Once again, she says, No, she won’t go home with you.

She’s playing dating games. So you dig into the conversation from the first date. You cite all the crazy things she once did in college. Doesn’t matter that she may have had one beer too many and told you more than she wanted. Making out in a bar must mean she’d be willing to have sex with you when you want her to. Because that’s who she must be, that’s how she must operate within this world, that she’s here to fulfill your sexual desires, that you get to decide when and where she wants to use her body.

Yet, for some unfathomable reason, for the third time on the second night, she says, No.

You decide it’s time to go home. You pout, you refuse to talk so that she can sense your disappointment. She won’t follow you hand in hand to your bedroom, so what’s the point of further conversation with a tease? Because you know her, that’s how you’ve reduced her in your mind.

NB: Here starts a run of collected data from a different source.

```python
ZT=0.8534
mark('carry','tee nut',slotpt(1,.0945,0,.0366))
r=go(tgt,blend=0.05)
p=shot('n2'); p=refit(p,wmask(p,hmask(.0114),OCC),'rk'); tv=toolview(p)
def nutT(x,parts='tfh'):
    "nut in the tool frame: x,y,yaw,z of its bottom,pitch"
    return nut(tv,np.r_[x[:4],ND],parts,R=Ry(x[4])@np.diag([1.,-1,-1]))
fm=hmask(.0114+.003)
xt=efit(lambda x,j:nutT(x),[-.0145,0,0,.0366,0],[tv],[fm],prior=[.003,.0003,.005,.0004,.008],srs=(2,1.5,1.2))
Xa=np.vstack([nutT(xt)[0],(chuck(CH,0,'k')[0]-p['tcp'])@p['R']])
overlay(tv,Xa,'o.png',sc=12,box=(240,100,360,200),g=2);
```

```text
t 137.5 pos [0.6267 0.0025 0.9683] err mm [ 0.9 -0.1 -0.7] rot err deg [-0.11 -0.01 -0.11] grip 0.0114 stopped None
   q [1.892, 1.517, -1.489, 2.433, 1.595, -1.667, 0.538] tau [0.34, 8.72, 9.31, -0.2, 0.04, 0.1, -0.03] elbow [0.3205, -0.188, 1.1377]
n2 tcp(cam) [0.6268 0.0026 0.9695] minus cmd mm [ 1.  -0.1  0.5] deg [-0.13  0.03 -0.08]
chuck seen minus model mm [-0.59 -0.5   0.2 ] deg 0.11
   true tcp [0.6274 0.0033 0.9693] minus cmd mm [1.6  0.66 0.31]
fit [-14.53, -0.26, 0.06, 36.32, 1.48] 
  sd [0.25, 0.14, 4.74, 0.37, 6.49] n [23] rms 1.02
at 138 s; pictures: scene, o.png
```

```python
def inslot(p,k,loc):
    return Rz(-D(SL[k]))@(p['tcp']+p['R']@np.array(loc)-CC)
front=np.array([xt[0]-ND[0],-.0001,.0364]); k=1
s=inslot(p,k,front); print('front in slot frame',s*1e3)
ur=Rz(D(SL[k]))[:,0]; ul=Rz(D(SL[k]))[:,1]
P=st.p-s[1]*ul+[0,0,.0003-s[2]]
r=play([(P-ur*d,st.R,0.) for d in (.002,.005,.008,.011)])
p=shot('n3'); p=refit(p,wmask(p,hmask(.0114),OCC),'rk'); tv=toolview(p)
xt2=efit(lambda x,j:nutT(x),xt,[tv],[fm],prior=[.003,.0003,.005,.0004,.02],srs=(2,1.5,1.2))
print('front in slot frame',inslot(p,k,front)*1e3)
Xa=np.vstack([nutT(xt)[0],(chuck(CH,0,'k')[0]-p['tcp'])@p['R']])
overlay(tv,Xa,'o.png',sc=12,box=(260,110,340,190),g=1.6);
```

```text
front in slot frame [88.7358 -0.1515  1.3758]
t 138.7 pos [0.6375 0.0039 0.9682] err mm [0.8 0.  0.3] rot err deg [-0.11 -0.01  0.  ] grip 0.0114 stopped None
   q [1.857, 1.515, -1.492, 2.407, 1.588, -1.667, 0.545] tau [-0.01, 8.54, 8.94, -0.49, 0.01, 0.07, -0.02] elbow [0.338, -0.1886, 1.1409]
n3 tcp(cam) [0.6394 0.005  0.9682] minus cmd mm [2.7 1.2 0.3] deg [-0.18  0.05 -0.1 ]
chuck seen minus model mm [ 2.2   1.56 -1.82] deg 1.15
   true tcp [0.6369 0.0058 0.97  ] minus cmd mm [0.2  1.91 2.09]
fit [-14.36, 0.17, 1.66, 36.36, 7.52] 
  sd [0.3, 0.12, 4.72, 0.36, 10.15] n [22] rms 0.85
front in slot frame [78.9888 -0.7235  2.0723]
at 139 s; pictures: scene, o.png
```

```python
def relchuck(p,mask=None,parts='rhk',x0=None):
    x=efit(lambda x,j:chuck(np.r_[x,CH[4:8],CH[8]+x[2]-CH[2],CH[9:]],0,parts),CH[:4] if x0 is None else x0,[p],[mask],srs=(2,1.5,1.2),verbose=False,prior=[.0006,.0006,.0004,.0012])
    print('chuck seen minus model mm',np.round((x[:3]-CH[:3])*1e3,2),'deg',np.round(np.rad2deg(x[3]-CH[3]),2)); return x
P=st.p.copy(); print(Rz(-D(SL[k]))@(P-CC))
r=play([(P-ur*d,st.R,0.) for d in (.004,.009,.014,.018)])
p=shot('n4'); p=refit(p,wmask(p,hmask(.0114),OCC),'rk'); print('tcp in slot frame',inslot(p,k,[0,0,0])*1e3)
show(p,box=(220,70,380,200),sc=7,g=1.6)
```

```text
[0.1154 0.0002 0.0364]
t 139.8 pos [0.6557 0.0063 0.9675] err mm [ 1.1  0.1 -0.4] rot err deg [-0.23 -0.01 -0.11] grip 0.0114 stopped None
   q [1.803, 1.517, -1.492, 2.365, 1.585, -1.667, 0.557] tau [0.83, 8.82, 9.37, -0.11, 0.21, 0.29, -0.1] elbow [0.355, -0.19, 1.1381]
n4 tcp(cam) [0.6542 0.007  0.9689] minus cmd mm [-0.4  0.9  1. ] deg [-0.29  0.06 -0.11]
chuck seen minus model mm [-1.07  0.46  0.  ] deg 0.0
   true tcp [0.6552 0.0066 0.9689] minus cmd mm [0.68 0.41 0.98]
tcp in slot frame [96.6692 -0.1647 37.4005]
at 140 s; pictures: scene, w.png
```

Doesn’t matter that she an educated, well-traveled woman who demonstrated her awareness of the world again and again. Doesn’t matter that she says it’s her rule because she’s not that type of woman and wants to establish a real connection with someone. It doesn’t matter because you no longer have control over the situation, and she didn’t give you what you wanted.

It’s all about you. You’re the story’s Hero and anyone who gets in the way of your happiness is automatically rendered The Villain. You pity your misfortune, you use insecurity thinly disguised as self-awareness to pin your own emotional issues on her because you’re not at fault for your own hurt. You tell her over and over you respect her decision, yet had she not sent out mixed signals you wouldn’t be in this position.

Listen very carefully to the only words that mattered in that entire story and let them sink in:

She said, No. I. Said. No.

You narcissistic emotional manipulator, you conceited prick, you child. You’re an insecure boy who tried and failed to entice an intelligent woman into giving you more than you deserve.

You said all the right things to appeal to my worldview, yet you gave yourself away as soon as you questioned my decision making about my own desires. But I’m here to tell you what you need to hear, what you must hear, and the only thing you should have heard.

No means No.

When you go off and tell your friends about the woman whose body you believe you earned, I know I’ll be painted as the temptress, the tease, the woman who played with you. I know you’ll condense me down into a disreputable object rather than a woman with loves, fears, and pains that govern her actions. You’ll sacrifice my humanity so that you may gain pity where you don’t deserve it.

Whatever hurts you received in the past, whoever doused your initial insecurity in gasoline without remorse and caused you to feel as you do when I repeated No over and over, those people are the ones that wronged you. Not me. I merely walked by holding kindling for my own fires and you took the liberty of stealing mine and throwing it on your own, blaming me for feeding your fire when I simply came in at the wrong place at the wrong time.

At the end of the day, I can only expend so much anger on you because there’s enough anger out there to keep all our fires burning for an eternity. In fact, I’d rather have never wasted any thoughts or energy on writing this in the first place.

But this is the last time I think about you. You’ve pissed off a writer. But you wouldn’t know that, you were too busy talking about yourself.

You said I put out a mixed signal. I did. Though you misinterpreted it. My mixed signal was not whether or not I would sleep with you. My mixed signal was about how I felt when I was around you, if you were someone safe.

Turns out what you interpreted as a mixed signal designed solely for the purpose of leading you on, was there for me and me alone.

It was my gut telling me to run.

I suppose I do have to thank you for one thing: forcing me to realize that I’m a strong woman who won’t put up with anyone’s bullshit.